Другие не очень-то церемонились:
- О'кей! Я отвечу языком ваших героев: 'Вот только не надо мне заливать баки, они у меня и так полные. Здесь вам не бензоколонка...'
Джон спускался по лестнице престижа все ниже и ниже, причем буквально. Начал с самых авторитетных издательств, располагавшихся на верхних этажах билдингов Манхэттена, закончил свои хождения в самых захудалых, покрытых пылью и паутиной, которых вот-вот закроют за долги, ютившихся чуть ли не в подвалах, в сомнительных районах. С одним мелким совсем уж ничтожным издателем, очень похожим на уличного кидалу, он едва не подрался, когда ему предложили напечататься под псевдонимом и без роялти. 'Вам бы надо сначала имя заработать, а потом кичиться', - сказал этот замухрышка, поправляя галстук, который Джон Кейн хотел ему затянуть слишком туго. 'Как же я заработаю имя, если буду печататься под псевдонимом?' - резонно спрашивал Джон. 'Псевдоним тоже имя, - не менее резонно объяснял редактор-замухрышка. - Если опозоритесь, никто вам в глаза не плюнет.

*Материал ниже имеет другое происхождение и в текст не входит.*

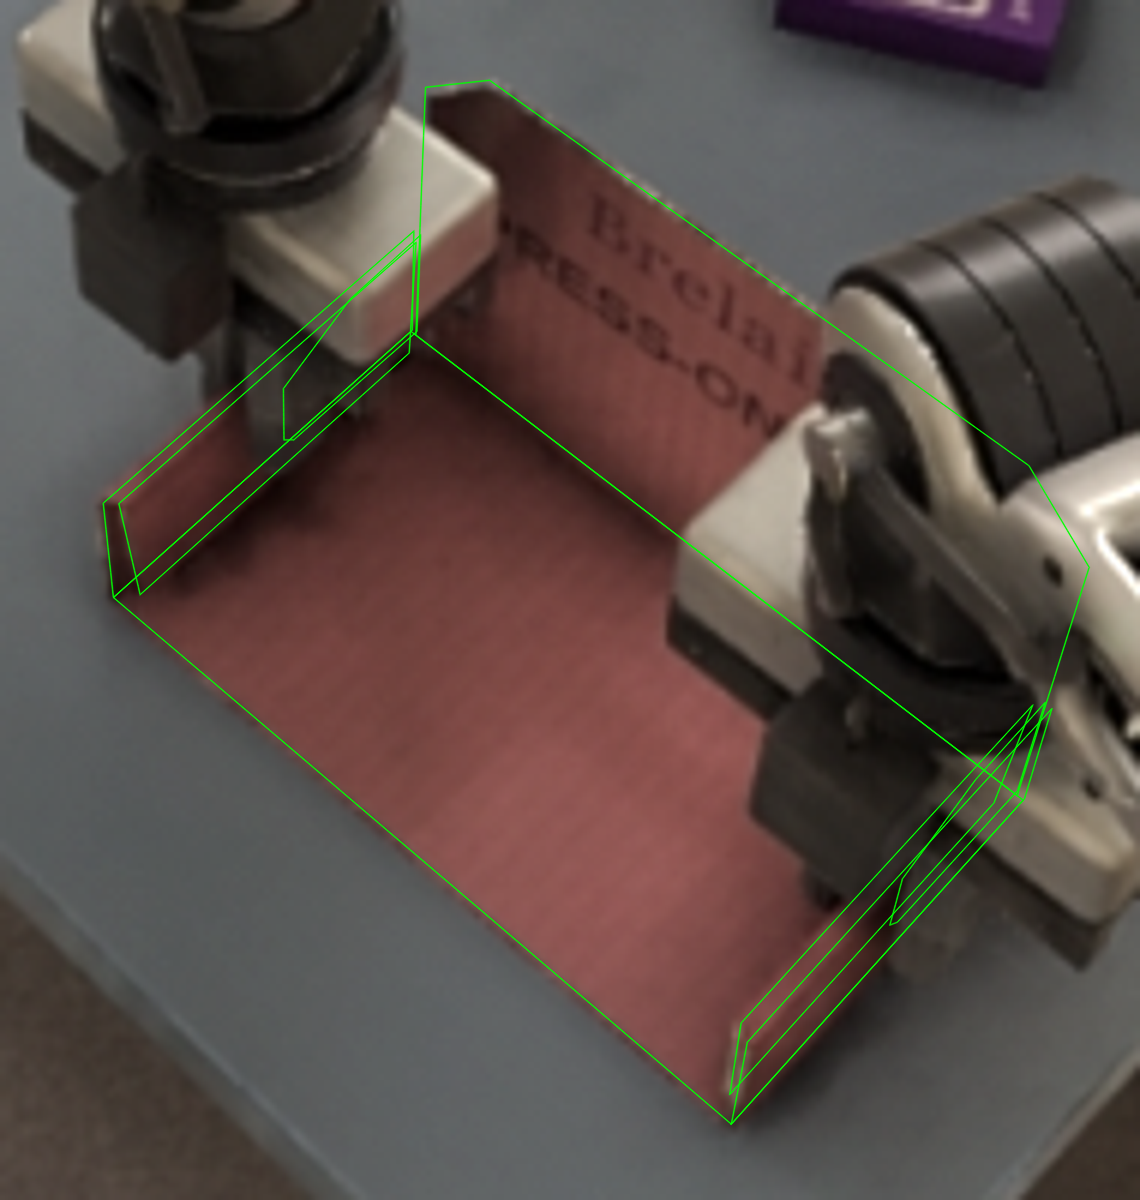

А если псевдоним прогремит, то потом можно намекнуть, что вы на самом деле не такой-то, а такой-то. В этом будет дополнительная интрига для читателей. Они любят раскрывать всякие тайны вокруг писателей'.
'Нет', - сказал Джон Кейн и хлопнул дверью, с наслаждениям услышав, как в кабинете у редактора обвалился пласт штукатурки с потолка. Нет, конечно, нет, как он объяснит бабушке Мэрилин, что такой-то имярек, это он, Джон Кейн, - думал Джон. - Она этого не поймет. Еще чего доброго подумает, что её внук так и не исправился и остался мистером Врулем. Так она его иногда называла за его детские фантазии.
И потом, псевдоним - это ловушка для начинающего писателя. Писатель, ничего не подозревая, передает издательству все права на рукопись и псевдоним. Если имя заработает, а писатель заартачится, его просто выставят вон и возьмут нового пахаря под уже работающее имя. И ничего не поделаешь.